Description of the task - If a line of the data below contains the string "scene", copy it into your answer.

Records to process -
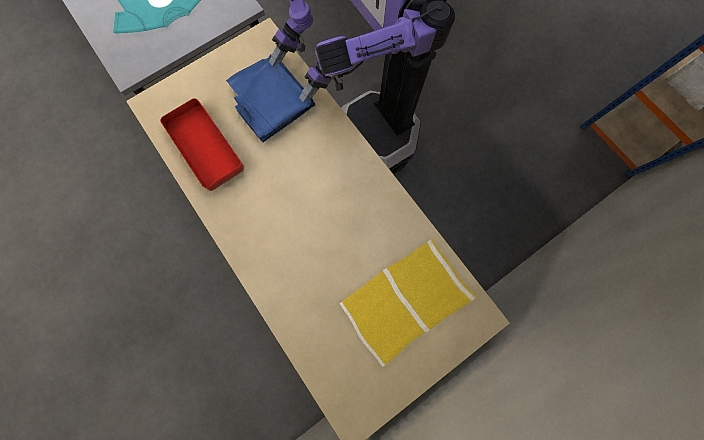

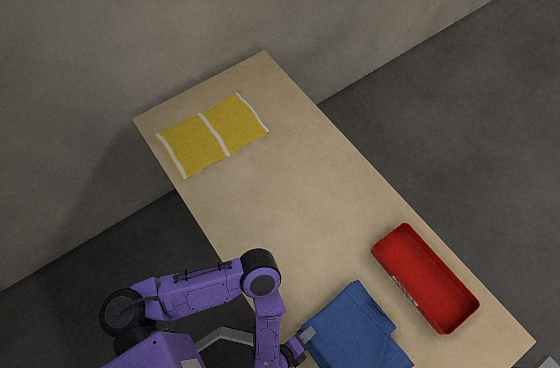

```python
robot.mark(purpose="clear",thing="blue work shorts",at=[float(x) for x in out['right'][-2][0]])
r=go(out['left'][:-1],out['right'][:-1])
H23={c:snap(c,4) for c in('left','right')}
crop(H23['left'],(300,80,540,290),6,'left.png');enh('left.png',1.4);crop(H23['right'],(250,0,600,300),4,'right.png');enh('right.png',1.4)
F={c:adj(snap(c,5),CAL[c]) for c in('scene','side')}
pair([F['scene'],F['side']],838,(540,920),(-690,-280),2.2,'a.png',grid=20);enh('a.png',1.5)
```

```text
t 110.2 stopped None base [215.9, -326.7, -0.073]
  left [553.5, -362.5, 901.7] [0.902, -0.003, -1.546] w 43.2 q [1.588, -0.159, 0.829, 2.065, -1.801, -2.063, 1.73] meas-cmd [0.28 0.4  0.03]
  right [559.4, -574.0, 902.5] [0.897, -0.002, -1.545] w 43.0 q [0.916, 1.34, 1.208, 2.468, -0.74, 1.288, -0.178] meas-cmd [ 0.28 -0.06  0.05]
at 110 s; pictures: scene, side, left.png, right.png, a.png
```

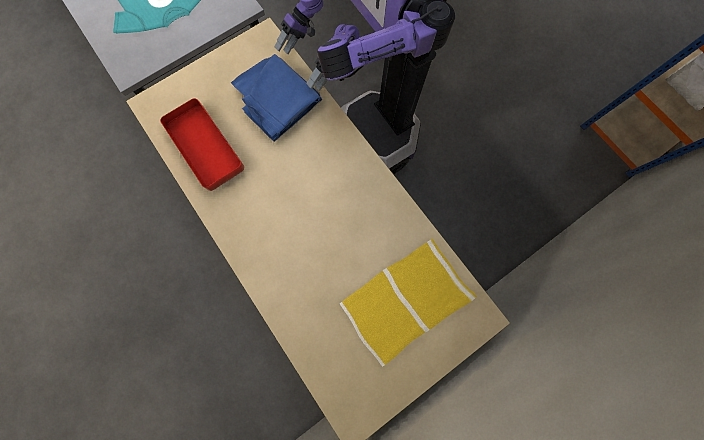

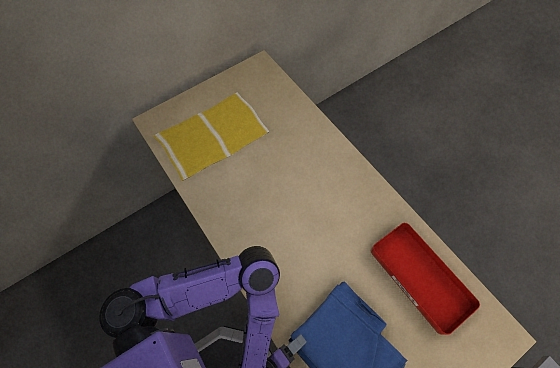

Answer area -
F={c:adj(snap(c,5),CAL[c]) for c in('scene','side')}
pair([F['scene'],F['side']],838,(540,920),(-690,-280),2.2,'a.png',grid=20);enh('a.png',1.5)
at 110 s; pictures: scene, side, left.png, right.png, a.png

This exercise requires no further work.